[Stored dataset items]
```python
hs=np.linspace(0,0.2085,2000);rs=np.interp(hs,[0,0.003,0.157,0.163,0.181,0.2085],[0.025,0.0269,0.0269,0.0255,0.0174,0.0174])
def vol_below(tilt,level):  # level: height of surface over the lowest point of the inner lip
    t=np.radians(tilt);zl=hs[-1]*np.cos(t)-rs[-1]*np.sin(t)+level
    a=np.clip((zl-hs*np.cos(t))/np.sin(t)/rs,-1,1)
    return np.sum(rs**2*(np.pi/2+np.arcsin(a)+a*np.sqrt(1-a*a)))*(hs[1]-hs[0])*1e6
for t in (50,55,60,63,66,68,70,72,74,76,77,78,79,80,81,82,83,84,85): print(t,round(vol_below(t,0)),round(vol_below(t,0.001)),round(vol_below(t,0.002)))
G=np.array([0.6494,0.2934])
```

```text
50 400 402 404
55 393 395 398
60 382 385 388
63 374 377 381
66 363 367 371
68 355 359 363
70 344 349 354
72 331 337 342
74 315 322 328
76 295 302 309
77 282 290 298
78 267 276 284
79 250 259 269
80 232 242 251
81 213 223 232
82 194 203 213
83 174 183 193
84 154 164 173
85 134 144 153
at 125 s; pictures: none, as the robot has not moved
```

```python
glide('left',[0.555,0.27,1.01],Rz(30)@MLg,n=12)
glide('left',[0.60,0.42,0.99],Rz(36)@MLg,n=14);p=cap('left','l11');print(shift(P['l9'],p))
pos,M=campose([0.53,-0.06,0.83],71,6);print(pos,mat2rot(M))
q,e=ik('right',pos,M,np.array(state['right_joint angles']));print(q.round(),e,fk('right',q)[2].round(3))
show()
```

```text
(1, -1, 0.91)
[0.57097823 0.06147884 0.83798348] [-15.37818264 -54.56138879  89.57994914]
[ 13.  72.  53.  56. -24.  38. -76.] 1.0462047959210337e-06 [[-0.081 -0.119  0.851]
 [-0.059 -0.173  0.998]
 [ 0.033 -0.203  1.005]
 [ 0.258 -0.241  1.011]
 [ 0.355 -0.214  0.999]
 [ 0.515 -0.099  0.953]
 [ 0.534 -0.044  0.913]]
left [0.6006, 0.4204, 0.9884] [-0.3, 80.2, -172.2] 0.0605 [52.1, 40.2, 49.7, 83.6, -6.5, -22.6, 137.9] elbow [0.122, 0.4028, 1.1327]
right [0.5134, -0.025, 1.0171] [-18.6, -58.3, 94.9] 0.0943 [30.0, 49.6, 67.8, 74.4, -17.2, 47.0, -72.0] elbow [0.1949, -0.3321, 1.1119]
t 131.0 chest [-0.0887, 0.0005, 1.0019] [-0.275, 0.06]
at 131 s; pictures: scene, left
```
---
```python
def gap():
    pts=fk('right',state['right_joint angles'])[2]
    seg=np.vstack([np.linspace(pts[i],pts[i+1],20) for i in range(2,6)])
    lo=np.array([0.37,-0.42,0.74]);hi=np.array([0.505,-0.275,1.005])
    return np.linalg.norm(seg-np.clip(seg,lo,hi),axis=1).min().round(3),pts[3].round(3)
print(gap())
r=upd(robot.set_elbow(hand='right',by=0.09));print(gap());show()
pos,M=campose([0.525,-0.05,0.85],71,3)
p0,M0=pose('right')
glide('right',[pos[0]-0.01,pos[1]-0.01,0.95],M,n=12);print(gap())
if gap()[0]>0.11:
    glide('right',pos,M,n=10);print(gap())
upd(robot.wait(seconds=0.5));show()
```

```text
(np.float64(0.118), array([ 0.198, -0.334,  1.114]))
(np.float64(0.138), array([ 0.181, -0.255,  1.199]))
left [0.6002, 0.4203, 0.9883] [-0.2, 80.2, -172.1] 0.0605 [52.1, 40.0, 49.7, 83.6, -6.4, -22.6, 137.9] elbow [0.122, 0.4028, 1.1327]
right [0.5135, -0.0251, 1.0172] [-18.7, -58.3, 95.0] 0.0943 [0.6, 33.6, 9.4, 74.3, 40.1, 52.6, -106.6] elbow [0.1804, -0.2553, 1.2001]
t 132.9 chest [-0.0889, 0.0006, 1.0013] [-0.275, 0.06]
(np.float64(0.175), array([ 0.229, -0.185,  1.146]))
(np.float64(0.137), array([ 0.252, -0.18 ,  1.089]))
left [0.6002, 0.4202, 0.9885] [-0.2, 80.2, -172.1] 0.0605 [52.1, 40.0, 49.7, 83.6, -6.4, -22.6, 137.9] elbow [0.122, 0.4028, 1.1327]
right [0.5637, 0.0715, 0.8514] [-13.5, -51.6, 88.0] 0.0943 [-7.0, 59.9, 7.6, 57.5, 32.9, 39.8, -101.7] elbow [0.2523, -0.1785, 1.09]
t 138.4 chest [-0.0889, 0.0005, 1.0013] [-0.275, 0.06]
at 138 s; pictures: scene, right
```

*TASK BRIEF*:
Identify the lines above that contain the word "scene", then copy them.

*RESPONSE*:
at 131 s; pictures: scene, left
at 138 s; pictures: scene, right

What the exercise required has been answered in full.